HTML

The HTML <s> element represents text that is no longer accurate or valid and visually indicates its invalidity by displaying it with a strikethrough.

s 要素

<s>要素の概要

<s>要素の役割

HTMLの<s>要素は、**「もはや正確ではない、または関連性が薄れているテキスト」**を表す際に使用する要素です。画面的には、テキストに取り消し線(ストライクトスルー)を引いたように表示されることが多いのが特徴です。

例:
サポート終了した製品の名称を取り消し線付きで表示して、「もう使えない」または「サポートされていない」ことを示すときに使う。
表示のデフォルト:

CSS

s {
	text-decoration: line-through;
}
多くのブラウザが取り消し線を標準スタイルとして適用します。

<del>との違いについて

一見似た要素として<del>があります。
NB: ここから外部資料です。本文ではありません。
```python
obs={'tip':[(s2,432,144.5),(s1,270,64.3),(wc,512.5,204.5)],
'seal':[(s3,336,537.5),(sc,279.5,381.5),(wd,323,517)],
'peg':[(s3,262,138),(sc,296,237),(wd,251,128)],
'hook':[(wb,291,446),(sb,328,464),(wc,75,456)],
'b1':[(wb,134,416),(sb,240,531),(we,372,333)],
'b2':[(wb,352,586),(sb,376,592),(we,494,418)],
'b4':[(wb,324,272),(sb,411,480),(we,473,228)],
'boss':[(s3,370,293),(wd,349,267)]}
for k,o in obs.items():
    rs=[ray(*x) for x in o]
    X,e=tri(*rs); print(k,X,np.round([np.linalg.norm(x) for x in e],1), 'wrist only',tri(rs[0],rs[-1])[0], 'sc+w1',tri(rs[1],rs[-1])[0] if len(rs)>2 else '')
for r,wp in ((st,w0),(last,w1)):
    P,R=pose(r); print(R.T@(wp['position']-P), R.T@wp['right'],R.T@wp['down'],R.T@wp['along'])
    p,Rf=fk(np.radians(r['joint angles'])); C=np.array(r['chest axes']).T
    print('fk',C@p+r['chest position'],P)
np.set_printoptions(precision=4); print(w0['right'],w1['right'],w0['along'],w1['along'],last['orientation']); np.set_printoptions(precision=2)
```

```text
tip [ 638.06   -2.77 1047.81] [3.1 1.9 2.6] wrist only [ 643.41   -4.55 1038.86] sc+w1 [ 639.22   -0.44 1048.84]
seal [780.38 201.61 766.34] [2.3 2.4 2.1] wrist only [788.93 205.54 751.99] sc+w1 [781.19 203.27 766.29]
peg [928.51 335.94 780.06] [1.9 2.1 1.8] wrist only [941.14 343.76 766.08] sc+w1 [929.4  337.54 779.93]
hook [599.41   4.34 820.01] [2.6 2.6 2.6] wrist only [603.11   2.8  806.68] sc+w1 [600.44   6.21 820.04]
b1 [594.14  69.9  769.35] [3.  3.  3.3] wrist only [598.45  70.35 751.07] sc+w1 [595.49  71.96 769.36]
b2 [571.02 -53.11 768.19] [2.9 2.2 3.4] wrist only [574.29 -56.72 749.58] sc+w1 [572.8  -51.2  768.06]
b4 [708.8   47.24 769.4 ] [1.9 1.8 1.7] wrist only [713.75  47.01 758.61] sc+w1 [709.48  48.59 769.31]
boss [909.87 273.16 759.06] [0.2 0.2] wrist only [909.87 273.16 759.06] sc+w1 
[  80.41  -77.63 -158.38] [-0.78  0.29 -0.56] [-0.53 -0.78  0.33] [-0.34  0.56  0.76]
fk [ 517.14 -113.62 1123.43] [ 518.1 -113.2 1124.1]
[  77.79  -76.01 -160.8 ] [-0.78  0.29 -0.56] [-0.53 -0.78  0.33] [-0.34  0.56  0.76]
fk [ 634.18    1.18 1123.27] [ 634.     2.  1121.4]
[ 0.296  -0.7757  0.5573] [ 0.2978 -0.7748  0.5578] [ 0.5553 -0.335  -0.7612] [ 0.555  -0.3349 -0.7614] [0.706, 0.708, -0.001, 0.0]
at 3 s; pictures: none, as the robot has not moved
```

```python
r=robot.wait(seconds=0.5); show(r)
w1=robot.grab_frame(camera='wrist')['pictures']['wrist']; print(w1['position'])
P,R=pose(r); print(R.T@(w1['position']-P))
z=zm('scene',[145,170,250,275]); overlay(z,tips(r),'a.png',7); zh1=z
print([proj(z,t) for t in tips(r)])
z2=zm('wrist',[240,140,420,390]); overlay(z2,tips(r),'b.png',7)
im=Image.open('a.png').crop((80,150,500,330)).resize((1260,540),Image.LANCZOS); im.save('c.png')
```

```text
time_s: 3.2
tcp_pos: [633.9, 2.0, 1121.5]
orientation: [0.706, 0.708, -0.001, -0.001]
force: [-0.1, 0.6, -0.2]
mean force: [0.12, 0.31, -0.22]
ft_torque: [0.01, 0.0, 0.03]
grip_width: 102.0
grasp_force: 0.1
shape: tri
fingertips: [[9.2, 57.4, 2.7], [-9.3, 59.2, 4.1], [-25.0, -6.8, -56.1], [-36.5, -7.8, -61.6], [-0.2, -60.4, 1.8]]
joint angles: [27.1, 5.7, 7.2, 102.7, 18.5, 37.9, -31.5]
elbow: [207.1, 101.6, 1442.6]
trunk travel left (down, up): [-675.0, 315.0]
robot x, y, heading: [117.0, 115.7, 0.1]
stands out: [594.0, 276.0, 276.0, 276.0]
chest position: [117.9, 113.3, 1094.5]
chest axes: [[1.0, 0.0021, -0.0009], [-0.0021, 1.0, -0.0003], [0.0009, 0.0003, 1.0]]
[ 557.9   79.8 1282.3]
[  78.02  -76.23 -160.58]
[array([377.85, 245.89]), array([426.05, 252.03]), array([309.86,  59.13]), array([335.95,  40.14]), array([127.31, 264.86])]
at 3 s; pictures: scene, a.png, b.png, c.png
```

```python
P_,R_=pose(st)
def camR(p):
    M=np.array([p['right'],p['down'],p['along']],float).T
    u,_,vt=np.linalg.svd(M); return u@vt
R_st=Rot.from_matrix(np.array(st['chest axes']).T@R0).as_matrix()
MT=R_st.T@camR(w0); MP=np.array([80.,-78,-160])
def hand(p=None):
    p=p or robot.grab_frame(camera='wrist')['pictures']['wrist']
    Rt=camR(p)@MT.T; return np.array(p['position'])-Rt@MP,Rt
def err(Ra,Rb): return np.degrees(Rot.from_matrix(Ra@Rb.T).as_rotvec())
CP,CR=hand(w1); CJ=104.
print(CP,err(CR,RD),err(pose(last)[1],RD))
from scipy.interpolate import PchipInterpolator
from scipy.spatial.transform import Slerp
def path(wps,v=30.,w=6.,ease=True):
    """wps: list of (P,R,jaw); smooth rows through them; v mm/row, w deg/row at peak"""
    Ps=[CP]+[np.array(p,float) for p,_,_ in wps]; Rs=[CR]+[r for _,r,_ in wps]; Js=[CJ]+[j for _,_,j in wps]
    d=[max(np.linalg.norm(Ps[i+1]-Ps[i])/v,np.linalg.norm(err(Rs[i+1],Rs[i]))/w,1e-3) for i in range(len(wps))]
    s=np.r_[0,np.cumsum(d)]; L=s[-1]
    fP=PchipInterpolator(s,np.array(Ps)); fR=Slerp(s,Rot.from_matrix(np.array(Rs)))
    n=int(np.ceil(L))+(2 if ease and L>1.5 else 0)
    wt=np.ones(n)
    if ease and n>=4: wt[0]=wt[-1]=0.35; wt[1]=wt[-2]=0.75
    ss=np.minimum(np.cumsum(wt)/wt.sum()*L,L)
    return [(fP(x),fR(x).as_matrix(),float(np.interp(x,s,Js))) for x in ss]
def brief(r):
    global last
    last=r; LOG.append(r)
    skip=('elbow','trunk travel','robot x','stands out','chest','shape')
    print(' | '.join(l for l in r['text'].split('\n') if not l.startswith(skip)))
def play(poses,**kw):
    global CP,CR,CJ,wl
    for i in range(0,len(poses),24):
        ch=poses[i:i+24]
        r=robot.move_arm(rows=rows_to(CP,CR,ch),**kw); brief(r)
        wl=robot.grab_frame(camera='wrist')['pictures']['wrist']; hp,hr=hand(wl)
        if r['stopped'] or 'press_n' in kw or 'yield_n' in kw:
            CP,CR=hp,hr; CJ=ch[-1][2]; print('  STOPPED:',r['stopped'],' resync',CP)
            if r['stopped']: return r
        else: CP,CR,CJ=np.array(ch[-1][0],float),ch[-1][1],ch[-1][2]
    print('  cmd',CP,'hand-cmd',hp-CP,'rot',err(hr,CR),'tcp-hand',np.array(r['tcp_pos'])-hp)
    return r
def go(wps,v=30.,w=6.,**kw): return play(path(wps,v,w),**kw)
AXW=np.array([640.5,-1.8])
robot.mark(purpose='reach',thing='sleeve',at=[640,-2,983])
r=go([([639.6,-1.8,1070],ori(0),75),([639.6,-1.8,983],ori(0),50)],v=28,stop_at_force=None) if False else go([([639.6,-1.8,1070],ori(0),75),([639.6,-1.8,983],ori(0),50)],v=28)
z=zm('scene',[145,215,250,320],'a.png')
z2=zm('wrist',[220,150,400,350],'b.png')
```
<del>は**「文書やコンテンツから削除されたテキスト」**を意味します。<s>との大きな違いは、「履歴(トラッキング)の意味を含むかどうか」にあります。

<s>
単に「もう正確ではない」「現在は有効ではない」ことを示すために使う
<del>
過去の状態として「削除された」という変化の履歴を明示する

ただし、実際の画面表示ではどちらも取り消し線が入るという点で見た目は似ています。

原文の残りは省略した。